On Thursday 31 August 2006 10:12, Allen Winter wrote:
>On Thursday 31 August 2006 04:57, David Jarvie wrote:
>> On Thursday 31 August 2006 1:35, Allen Winter wrote:
>> >On Wednesday 30 August 2006 18:59, Thiago Macieira wrote:
>> >> Allen Winter wrote:
>> >> > - constructor must be public
>> >> > - constructor must have exactly 1 required argument
>> >> > - constructor may have 1 or more optional arguments
>> >> > - a class may have more than constructor declared 'explicit'
>> >> > - copy constructors should not be declared 'explicit'
>> >> > - templates ignored
>> >> 
>> >> One more rule:
>> >> - constructor is not intentionally implicit
>> >> 
>> >> I have no idea how to detect that last one. But it is a valid use-case.
>> >> 
>> >Yeah, I just ran into just such a case.
>> >
>> >For now I will have Krazy ignore lines with a C++ comment saying
>> >to keep the constructor explicit, or that is should be implicit.
>> >
>> >All the following will be ignored, for example:
>> >   Duration(int seconds);  //implicit
>> >   Duration(int seconds); // not explicit
>> >   Duration(int seconds): //please do not make explicit
>> 
>> Do you mean these exact comments, or are they just examples? 
>They are just examples.
>Basically Krazy will skip the explicitness check on lines that contain
>the word "explicit" or the word "implicit".

Yes, a simple check for the presence of "explicit" or "implicit" would do the job well.
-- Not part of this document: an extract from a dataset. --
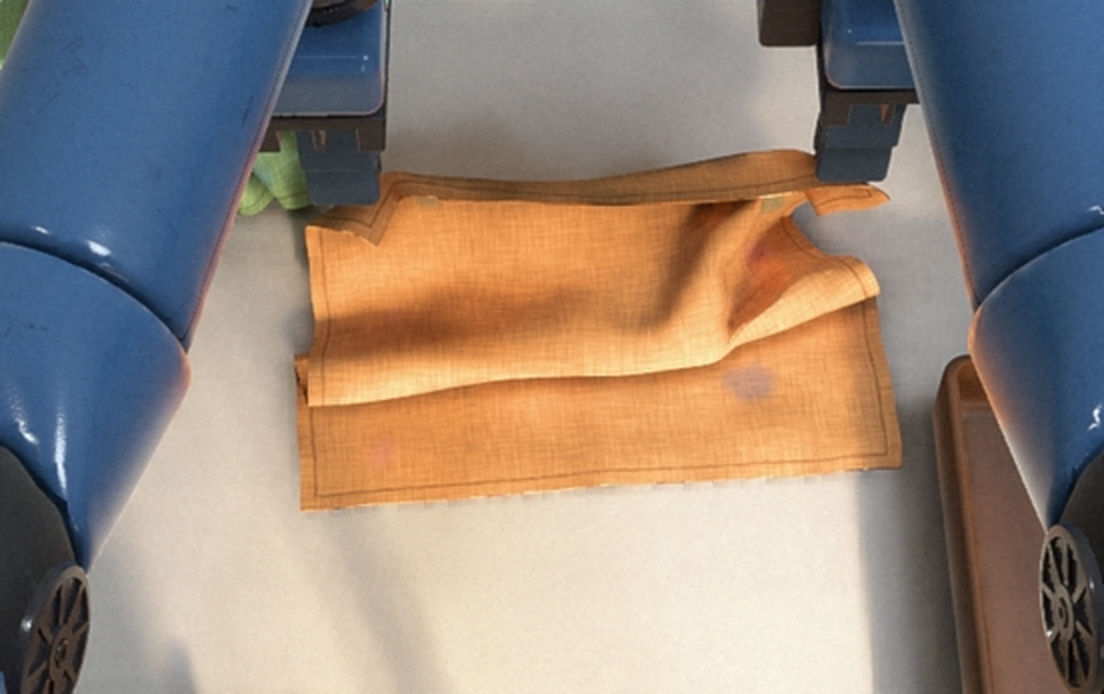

No implicitly implicit constructors from now on! 
(acknowledgements to Thiago for the wording).

>>I think that a keyword
>> (analogous to apidox ones) would be better so that  people can word the comments
>> as they like as long as the keyword is included. 
>> 
>maybe we should just skip any line that contains the string "krazyskipme"
>in a C++ comment??
>
>i.e.
>next if ($line =~ +//.*krazyskipme+);

Perhaps we should have vim and emacs macros to automatically append a "krazyskipme" comment to random lines in a source file. That would 
add a touch of stylistic elegance to even the most poorly written or formatted code.

--
David Jarvie.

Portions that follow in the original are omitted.